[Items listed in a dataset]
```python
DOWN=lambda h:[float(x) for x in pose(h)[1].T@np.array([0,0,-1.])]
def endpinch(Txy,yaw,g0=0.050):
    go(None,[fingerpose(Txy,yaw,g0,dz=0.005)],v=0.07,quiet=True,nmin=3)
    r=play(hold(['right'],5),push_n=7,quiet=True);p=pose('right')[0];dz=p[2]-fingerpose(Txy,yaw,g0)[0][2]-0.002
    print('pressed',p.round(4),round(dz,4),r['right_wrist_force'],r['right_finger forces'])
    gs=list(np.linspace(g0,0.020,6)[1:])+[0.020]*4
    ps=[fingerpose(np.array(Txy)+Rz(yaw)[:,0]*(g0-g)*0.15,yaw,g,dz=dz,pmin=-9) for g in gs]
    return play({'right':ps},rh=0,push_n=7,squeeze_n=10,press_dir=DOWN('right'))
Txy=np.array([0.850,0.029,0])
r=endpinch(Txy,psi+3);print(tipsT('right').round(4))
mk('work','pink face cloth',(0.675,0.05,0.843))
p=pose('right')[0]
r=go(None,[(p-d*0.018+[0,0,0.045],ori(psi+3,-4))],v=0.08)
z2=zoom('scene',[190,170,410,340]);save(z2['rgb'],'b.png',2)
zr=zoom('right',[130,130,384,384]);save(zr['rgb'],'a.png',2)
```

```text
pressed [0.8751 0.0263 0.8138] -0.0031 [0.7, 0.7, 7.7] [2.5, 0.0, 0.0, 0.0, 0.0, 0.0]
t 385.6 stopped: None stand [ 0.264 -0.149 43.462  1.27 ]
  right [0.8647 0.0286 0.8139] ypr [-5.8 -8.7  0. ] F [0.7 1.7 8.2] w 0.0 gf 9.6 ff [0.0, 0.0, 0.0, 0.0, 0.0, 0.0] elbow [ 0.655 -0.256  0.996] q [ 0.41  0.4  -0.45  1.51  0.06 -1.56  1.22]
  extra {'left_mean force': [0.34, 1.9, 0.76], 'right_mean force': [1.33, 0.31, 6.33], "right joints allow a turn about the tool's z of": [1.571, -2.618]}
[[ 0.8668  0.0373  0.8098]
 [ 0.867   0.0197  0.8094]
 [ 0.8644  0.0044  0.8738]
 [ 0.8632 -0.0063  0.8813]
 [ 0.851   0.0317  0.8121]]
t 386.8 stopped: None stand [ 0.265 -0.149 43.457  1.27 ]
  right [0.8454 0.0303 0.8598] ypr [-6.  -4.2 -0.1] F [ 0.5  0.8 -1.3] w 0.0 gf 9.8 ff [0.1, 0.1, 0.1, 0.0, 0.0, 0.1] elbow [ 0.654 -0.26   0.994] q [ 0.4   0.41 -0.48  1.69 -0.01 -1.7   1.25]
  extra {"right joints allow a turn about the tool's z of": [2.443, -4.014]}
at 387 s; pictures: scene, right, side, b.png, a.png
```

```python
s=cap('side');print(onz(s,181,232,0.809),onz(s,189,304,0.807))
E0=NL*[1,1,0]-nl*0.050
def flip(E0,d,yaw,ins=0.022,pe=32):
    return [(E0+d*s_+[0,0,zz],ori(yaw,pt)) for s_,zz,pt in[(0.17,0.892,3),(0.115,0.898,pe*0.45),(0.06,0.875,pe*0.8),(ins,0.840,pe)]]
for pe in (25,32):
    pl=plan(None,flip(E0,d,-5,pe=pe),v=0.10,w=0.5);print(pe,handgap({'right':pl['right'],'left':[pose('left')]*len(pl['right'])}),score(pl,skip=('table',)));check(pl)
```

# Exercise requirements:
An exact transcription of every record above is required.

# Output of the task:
```python
DOWN=lambda h:[float(x) for x in pose(h)[1].T@np.array([0,0,-1.])]
def endpinch(Txy,yaw,g0=0.050):
    go(None,[fingerpose(Txy,yaw,g0,dz=0.005)],v=0.07,quiet=True,nmin=3)
    r=play(hold(['right'],5),push_n=7,quiet=True);p=pose('right')[0];dz=p[2]-fingerpose(Txy,yaw,g0)[0][2]-0.002
    print('pressed',p.round(4),round(dz,4),r['right_wrist_force'],r['right_finger forces'])
    gs=list(np.linspace(g0,0.020,6)[1:])+[0.020]*4
    ps=[fingerpose(np.array(Txy)+Rz(yaw)[:,0]*(g0-g)*0.15,yaw,g,dz=dz,pmin=-9) for g in gs]
    return play({'right':ps},rh=0,push_n=7,squeeze_n=10,press_dir=DOWN('right'))
Txy=np.array([0.850,0.029,0])
r=endpinch(Txy,psi+3);print(tipsT('right').round(4))
mk('work','pink face cloth',(0.675,0.05,0.843))
p=pose('right')[0]
r=go(None,[(p-d*0.018+[0,0,0.045],ori(psi+3,-4))],v=0.08)
z2=zoom('scene',[190,170,410,340]);save(z2['rgb'],'b.png',2)
zr=zoom('right',[130,130,384,384]);save(zr['rgb'],'a.png',2)
```

```text
pressed [0.8751 0.0263 0.8138] -0.0031 [0.7, 0.7, 7.7] [2.5, 0.0, 0.0, 0.0, 0.0, 0.0]
t 385.6 stopped: None stand [ 0.264 -0.149 43.462  1.27 ]
  right [0.8647 0.0286 0.8139] ypr [-5.8 -8.7  0. ] F [0.7 1.7 8.2] w 0.0 gf 9.6 ff [0.0, 0.0, 0.0, 0.0, 0.0, 0.0] elbow [ 0.655 -0.256  0.996] q [ 0.41  0.4  -0.45  1.51  0.06 -1.56  1.22]
  extra {'left_mean force': [0.34, 1.9, 0.76], 'right_mean force': [1.33, 0.31, 6.33], "right joints allow a turn about the tool's z of": [1.571, -2.618]}
[[ 0.8668  0.0373  0.8098]
 [ 0.867   0.0197  0.8094]
 [ 0.8644  0.0044  0.8738]
 [ 0.8632 -0.0063  0.8813]
 [ 0.851   0.0317  0.8121]]
t 386.8 stopped: None stand [ 0.265 -0.149 43.457  1.27 ]
  right [0.8454 0.0303 0.8598] ypr [-6.  -4.2 -0.1] F [ 0.5  0.8 -1.3] w 0.0 gf 9.8 ff [0.1, 0.1, 0.1, 0.0, 0.0, 0.1] elbow [ 0.654 -0.26   0.994] q [ 0.4   0.41 -0.48  1.69 -0.01 -1.7   1.25]
  extra {"right joints allow a turn about the tool's z of": [2.443, -4.014]}
at 387 s; pictures: scene, right, side, b.png, a.png
```

```python
s=cap('side');print(onz(s,181,232,0.809),onz(s,189,304,0.807))
E0=NL*[1,1,0]-nl*0.050
def flip(E0,d,yaw,ins=0.022,pe=32):
    return [(E0+d*s_+[0,0,zz],ori(yaw,pt)) for s_,zz,pt in[(0.17,0.892,3),(0.115,0.898,pe*0.45),(0.06,0.875,pe*0.8),(ins,0.840,pe)]]
for pe in (25,32):
    pl=plan(None,flip(E0,d,-5,pe=pe),v=0.10,w=0.5);print(pe,handgap({'right':pl['right'],'left':[pose('left')]*len(pl['right'])}),score(pl,skip=('table',)));check(pl)
```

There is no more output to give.